Santander stagnated its profit in the first quarter of the year due to the new Central Government tax on banks and a worse business result in Brazil and the United States.
The bank won 2,571 million euros, 1% more, but the result would have increased much more, 10%, and would have stood at 2,795 million if it had not had to pay 224 million euros for the lien. However, this payment is annual, so it will not appear again this year.
The bank’s CEO, Héctor Grisi, informed during his first press conference to defend the bank’s management that the entity has already challenged the tax and will not have much more impact on this aspect. He prefers to focus on “the aspects he can manage”.
Business fared worse in Brazil and the United States, two key regions for the group, which contributed to its shares falling 5.9% yesterday. In Brazil, the bank won 469 million euros, 29% less, compared to 300 million in the United States, 51% less.
Beyond the stock market turmoil, the bank was able to avoid the crisis of SVB and Credit Suisse. It is also benefiting from interest rate hikes, to the point that its gross margin, which includes both interest and commissions, increased by 13% and stood at 13,935 million euros.
Santander continues without informing when it will begin to raise the remuneration of the deposits. The entity, said Grisi, “will adapt to the market”. “We don’t have specific deposit offers, we will see them depending on the behavior of the market”, he insisted.
In January it registered “for seasonal reasons”, deposit outflows for 21,000 million which then recovered in February and March.
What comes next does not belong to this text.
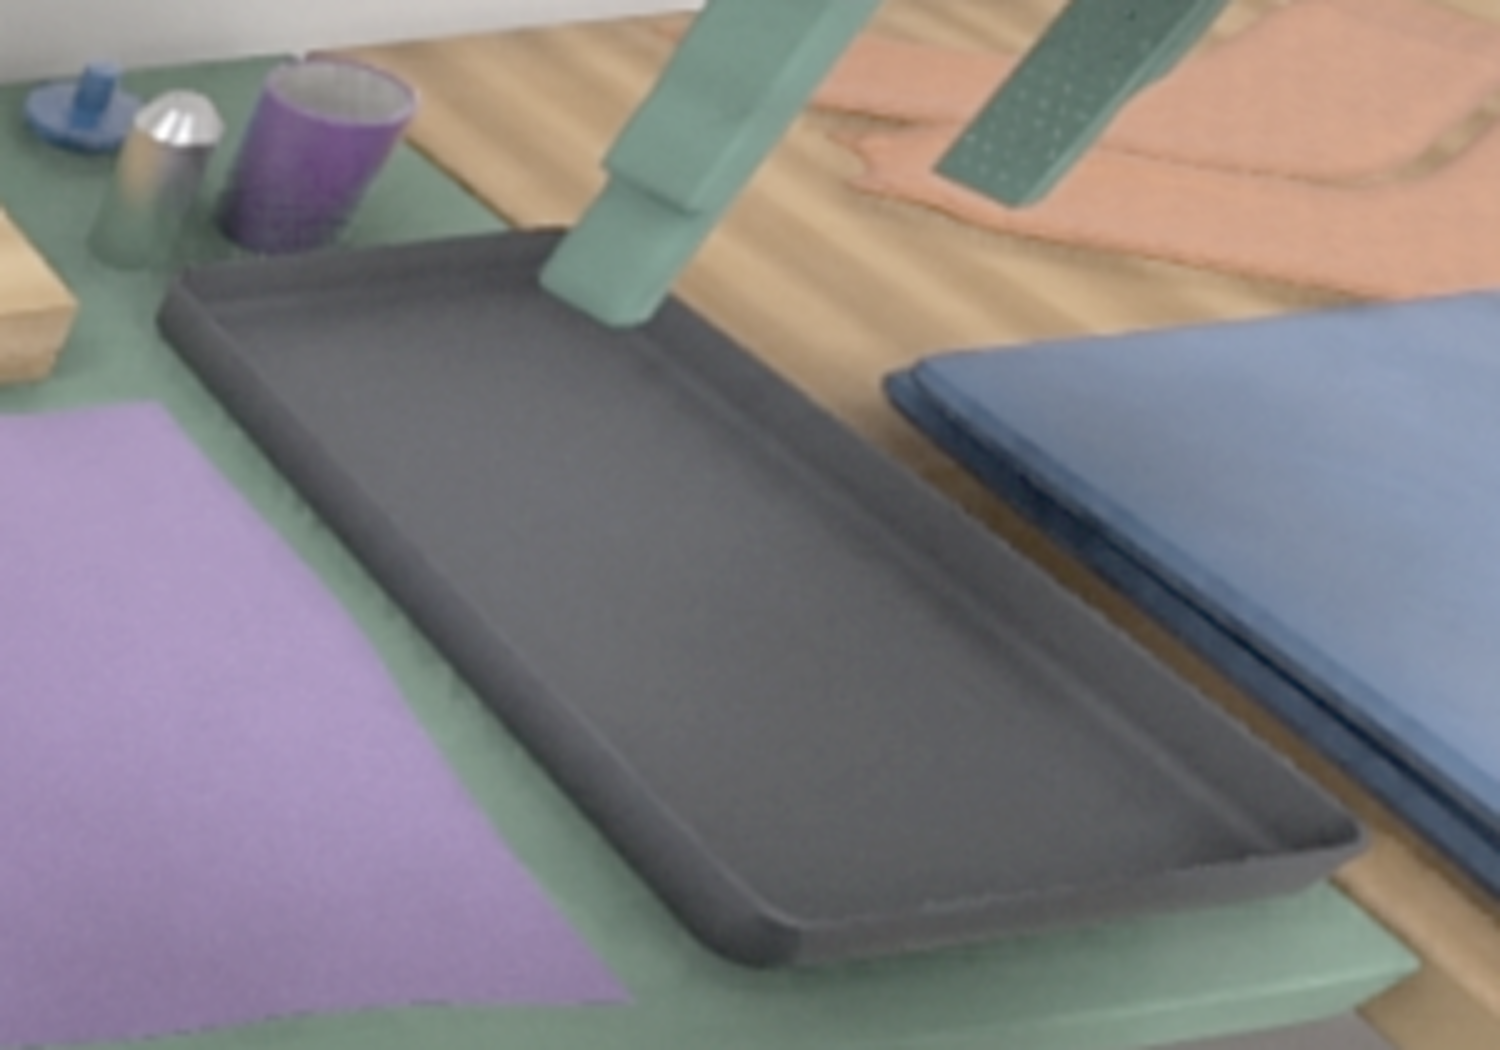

In Spain the volume of deposits fell by 6.5% in the first quarter in relation to the previous one, up to 301,000 million euros, but it is 7.4% above what was recorded in the first quarter of 2022.
Despite the Credit Suisse crisis, Santander “is seeing an enormous facility to have liquidity”, and as long as there is liquidity it is difficult for banks to want to improve the remuneration of deposits.
Grisi also sent a message of reassurance over the collapses of SVB and Credit Suisse. They are “isolated cases” and “80% of our deposits are guaranteed by the guarantee funds of the different countries”, he said. “We have seen people quite calm.”
In Spain, the attributable profit for the first quarter was 466 million euros, 28% more than in the same period of the previous year. Revenue rose 26%, buoyed by the growth of 700,000 customers, among other things. Deposits grew by 7% to 301 billion, while loans fell by 3%.